Além das MPs, há três
projetos de lei e dois decretos presidenciais, um deles de Michel Temer,
citados nas investigações.
Em valores corrigidos,
a soma é resultado de um levantamento feito com base nos acordos de delação
premiada homologados pelo Supremo Tribunal Federal, nas denúncias oferecidas
pela Procuradoria-Geral da República e nos relatórios produzidos pela Polícia
Federal. O montante pode representar apenas uma parte da corrupção, uma vez que
nem todos os pagamentos supostamente realizados a deputados e senadores estão
discriminados e relacionados à votação acertada.
As investigações também
não determinaram ainda quanto exatamente o País deixou de arrecadar em impostos
com a aprovação dessas leis – a maioria delas concedeu incentivos a setores da
economia a partir de isenções tributárias temporárias. O que se sabe, por meio
de dados coletados nos sites da Câmara dos Deputados e do Senado, é que a
previsão de renúncia fiscal assumida pelo governo em somente dez MPs sob
suspeita foi de R$ 165 bilhões – maior do que o rombo no Orçamento deste ano,
de R$ 159 bilhões.
Porém, de acordo com o
economista Gustavo Fernandes, professor do Departamento de Gestão Pública da
FGV-SP, essa conta não pode ser classificada de forma simplista como prejuízo
para o País. “É difícil dizer que não saiu nada de bom das políticas de
incentivo concedidas por meio de MPs agora sob suspeita.
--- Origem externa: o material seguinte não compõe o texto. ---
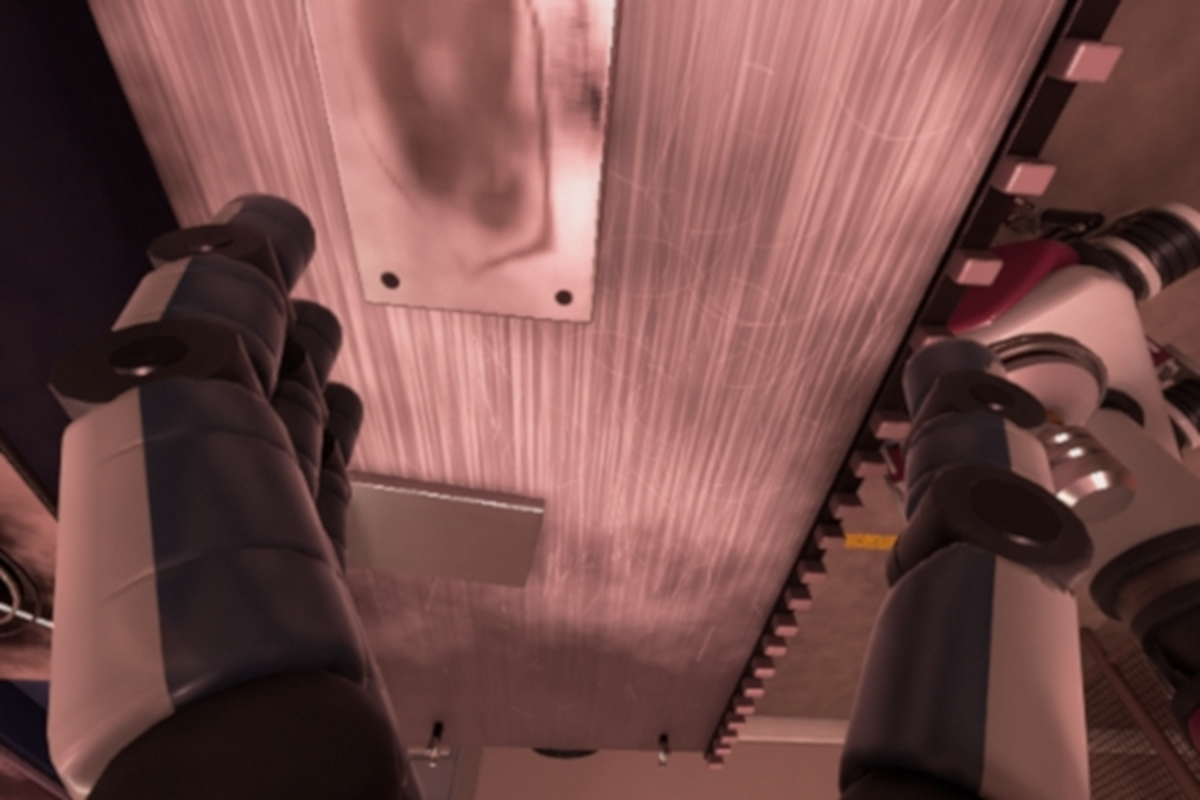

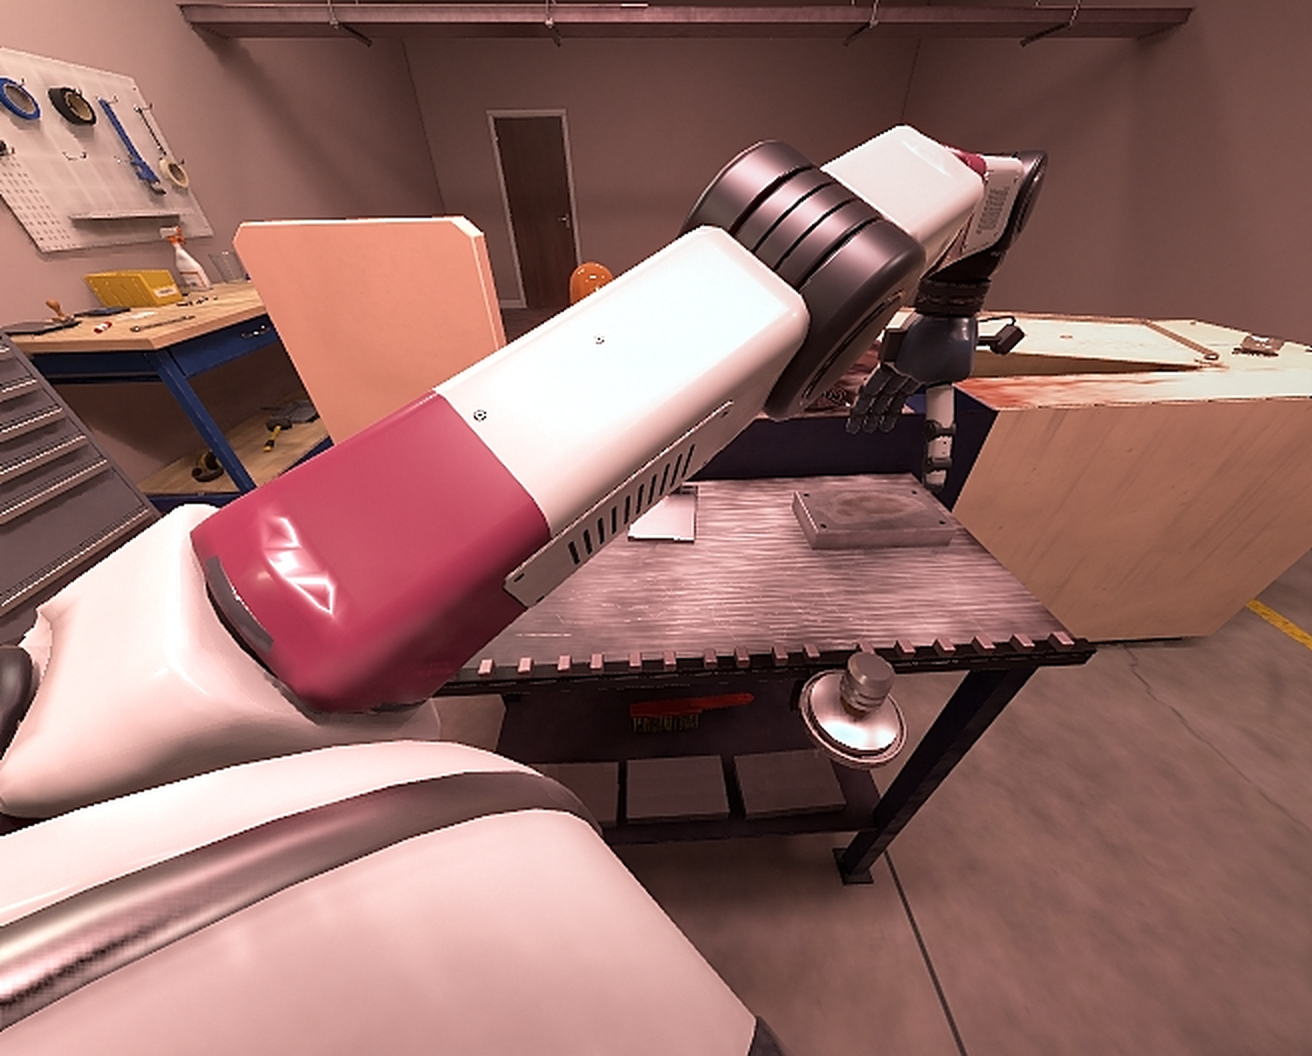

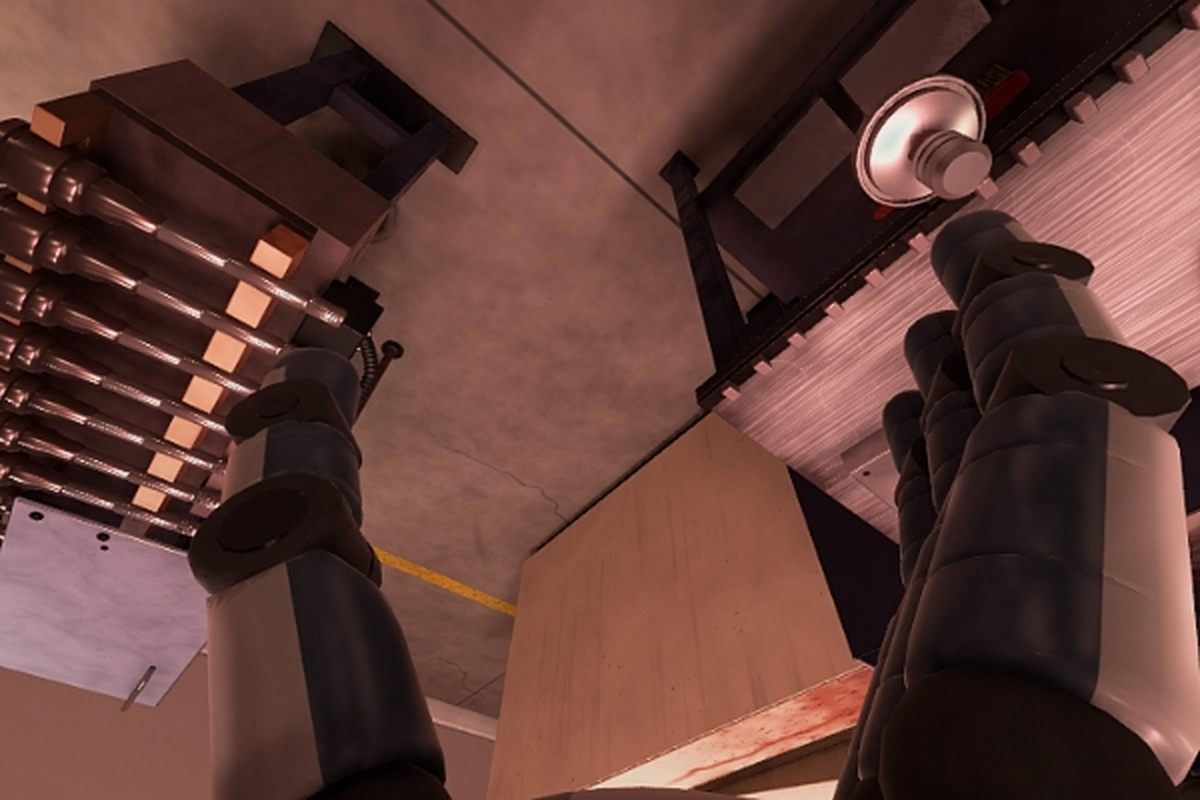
Por outro lado, está
claro que esse investimento feito pelo governo custou caro e pode até ser
questionado judicialmente”, diz.
A União dos Auditores
Fiscais da Receita Federal (Unafisco), por exemplo, finaliza um levantamento
das normas ainda vigentes para ingressar com uma ação na Justiça pedindo a
anulação das leis e o ressarcimento aos cofres públicos. Especialistas apontam
que, para evitar essas práticas suspeitas, o Brasil precisa regulamentar o
lobby e evitar a criminalização da política.
Propina
O mesmo levantamento
ainda mostra que há pelo menos 27 políticos citados, investigados ou acusados
em esquema suspeito de pagamento por legislações. A lista inclui o presidente
Michel Temer, os ex-presidentes Lula e Dilma, a cúpula do PMDB no Senado – os
senadores Romero Jucá, Renan Calheiros e Eunício Oliveira –, além do atual
presidente da Câmara, Rodrigo Maia, e do ex-presidente da Casa Eduardo Cunha.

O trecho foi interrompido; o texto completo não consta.